If the Supreme Court uses this case to overturn or scale back Employment Division v. Smith, it could have ramifications for many cases, including Washington floral artist Barronelle Stutzman’s case, Arlene’s Flowers. The justices are holding Arlene’s Flowers for the court’s decision in Fulton v. City of Philadelphia, which should come sometime in spring 2021. If the Supreme Court uses Fulton to expand religious protections under the Free Exercise Clause, it will be a major victory that could positively impact many present and future religious liberty cases, including Arlene’s Flowers.
Will the Supreme Court take an abortion case this term?
The Supreme Court has been pondering for several months whether to grant review in a case challenging a Mississippi statute that limits abortions after 15 weeks gestation. Since late September, the Court has rescheduled the case for consideration nine times. This is an unusually long time for the justices to take to consider whether to hear a case. The name of the case is Dobbs v. Jackson Women’s Health Organization, Inc.
The controversy in many cases that challenge state restrictions on abortion, like the Mississippi law in Dobbs, is about what legal standard federal courts are to use in evaluating those laws. In other words, how permissive or strict should federal courts be when examining these state laws regulating abortion? This issue arose because of the Supreme Court’s decision last term in June Medical Services v. Russo, striking down Louisiana’s law requiring abortion doctors to have admitting privileges at a local hospital.
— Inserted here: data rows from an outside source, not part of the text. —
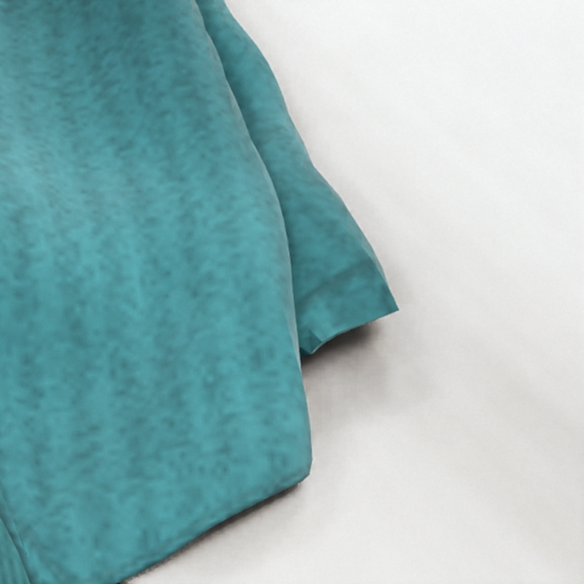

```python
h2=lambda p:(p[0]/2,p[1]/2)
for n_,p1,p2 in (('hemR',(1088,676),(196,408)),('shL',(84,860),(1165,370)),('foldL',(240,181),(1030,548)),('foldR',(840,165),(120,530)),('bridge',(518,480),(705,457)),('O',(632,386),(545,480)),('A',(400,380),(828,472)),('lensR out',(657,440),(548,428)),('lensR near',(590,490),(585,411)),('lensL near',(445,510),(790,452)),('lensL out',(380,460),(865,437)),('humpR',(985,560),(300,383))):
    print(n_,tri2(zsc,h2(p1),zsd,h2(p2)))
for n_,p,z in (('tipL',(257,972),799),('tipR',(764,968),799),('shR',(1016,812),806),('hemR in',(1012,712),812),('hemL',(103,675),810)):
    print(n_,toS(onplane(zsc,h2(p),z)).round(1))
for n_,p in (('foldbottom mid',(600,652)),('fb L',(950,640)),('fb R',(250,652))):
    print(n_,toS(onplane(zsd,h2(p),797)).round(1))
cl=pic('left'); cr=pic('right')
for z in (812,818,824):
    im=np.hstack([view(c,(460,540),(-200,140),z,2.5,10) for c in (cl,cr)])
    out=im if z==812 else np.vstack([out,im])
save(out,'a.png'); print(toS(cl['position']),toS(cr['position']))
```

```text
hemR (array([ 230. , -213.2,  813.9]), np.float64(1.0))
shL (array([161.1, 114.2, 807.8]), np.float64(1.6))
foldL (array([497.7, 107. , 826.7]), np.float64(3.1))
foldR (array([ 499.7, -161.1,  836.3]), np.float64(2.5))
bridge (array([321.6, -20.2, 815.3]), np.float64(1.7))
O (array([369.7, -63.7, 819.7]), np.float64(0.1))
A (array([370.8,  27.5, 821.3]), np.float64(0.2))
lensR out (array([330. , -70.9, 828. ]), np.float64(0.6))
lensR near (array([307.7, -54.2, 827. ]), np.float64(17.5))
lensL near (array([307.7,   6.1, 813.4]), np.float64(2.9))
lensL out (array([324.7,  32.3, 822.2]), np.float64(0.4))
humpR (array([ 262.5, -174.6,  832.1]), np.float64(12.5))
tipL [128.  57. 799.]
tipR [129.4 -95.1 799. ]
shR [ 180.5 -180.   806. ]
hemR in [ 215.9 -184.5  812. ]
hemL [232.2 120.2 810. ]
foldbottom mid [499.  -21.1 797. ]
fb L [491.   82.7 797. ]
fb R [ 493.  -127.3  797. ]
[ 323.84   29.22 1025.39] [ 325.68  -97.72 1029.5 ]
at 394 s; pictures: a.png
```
The fragmented nature of the June Medical decision quickly triggered a division among the lower courts about what legal standard to use when deciding whether state regulations on abortion are constitutional. No opinion in June Medical commanded a five-justice majority. Chief Justice Roberts wrote a crucial controlling concurring opinion agreeing with four justices that the Louisiana law should be struck down based on the four-year-old precedent of Whole Woman’s Health v. Hellerstedt. But the Chief Justice agreed with the four dissenting justices that lower courts should not attempt to balance the benefits of a state law regulating abortion against the burdens it allegedly imposes. Pro-choice advocates often use such a balancing test to argue that state abortion laws should be invalidated.
Instead, Chief Justice Roberts and the four dissenting justices in June Medical agreed that state abortion laws that do not impose an “undue burden” on a woman’s right to abortion should be upheld no matter the balancing of benefits and burdens. This standard allows more pro-life state regulation of abortion, but is at odds with how some courts have interpreted the Hellerstedt decision.
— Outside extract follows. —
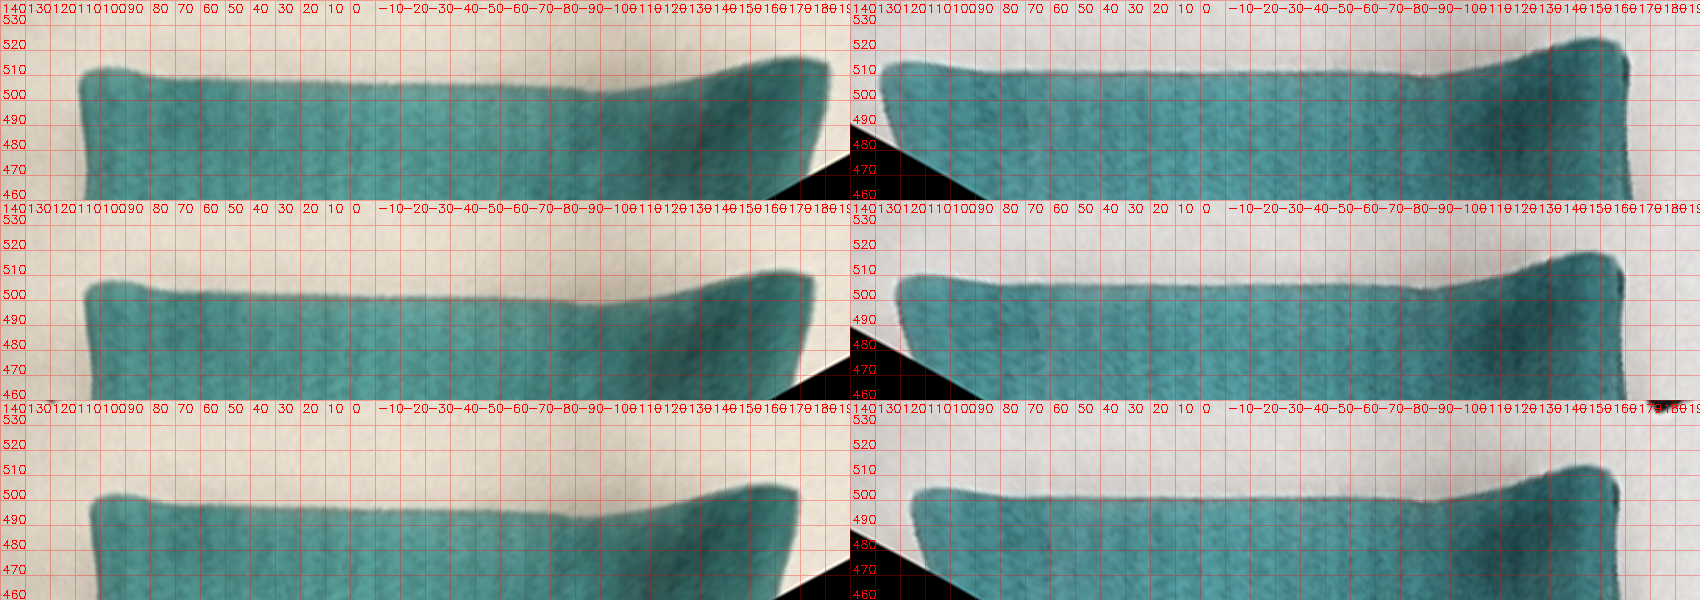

So, after June Medical, which rule should lower courts use to evaluate whether a state law regulating abortion violates the Constitution?
Lower courts have quickly divided on this issue. This August, the U.S. Court of Appeals for the 8th Circuit allowed a number of Arkansas statutes regulating abortion to be enforced, based on the standard in Chief Justice Roberts’ concurring opinion. Federal district courts in Maryland and Texas disagreed, striking down abortion laws in other cases by using the balancing test.
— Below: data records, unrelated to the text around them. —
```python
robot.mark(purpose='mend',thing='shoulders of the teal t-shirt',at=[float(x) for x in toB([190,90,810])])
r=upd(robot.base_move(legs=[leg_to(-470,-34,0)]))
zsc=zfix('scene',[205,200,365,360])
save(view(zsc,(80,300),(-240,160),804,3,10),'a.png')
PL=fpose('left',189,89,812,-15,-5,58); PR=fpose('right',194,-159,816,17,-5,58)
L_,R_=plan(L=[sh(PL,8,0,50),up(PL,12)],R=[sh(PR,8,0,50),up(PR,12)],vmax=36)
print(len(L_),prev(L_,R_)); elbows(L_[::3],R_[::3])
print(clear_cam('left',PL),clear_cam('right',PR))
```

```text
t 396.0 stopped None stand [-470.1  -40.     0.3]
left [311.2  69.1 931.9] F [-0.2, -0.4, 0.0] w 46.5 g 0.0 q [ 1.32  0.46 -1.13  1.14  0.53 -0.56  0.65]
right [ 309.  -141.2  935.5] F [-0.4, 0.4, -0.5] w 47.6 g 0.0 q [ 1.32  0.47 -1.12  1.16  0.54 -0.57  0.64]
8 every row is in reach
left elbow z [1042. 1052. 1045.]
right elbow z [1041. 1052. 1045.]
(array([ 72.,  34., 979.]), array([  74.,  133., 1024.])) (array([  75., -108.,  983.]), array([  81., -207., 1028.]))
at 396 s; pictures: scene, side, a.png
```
Mississippi is asking the Supreme Court to clarify this important question in Dobbs v. Jackson Women’s Health Organization. If the justices decide to hear the case, it is possible that five justices would vote to clarify the “undue burden” standard in a manner that confirms that states have broader authority to regulate abortion before viability. This would be a significant victory for pro-life advocates.
The importance of these cases should encourage us to pray for the justices and their law clerks—that the justices would make wise decisions in these important cases and the others they will consider as the term unfolds.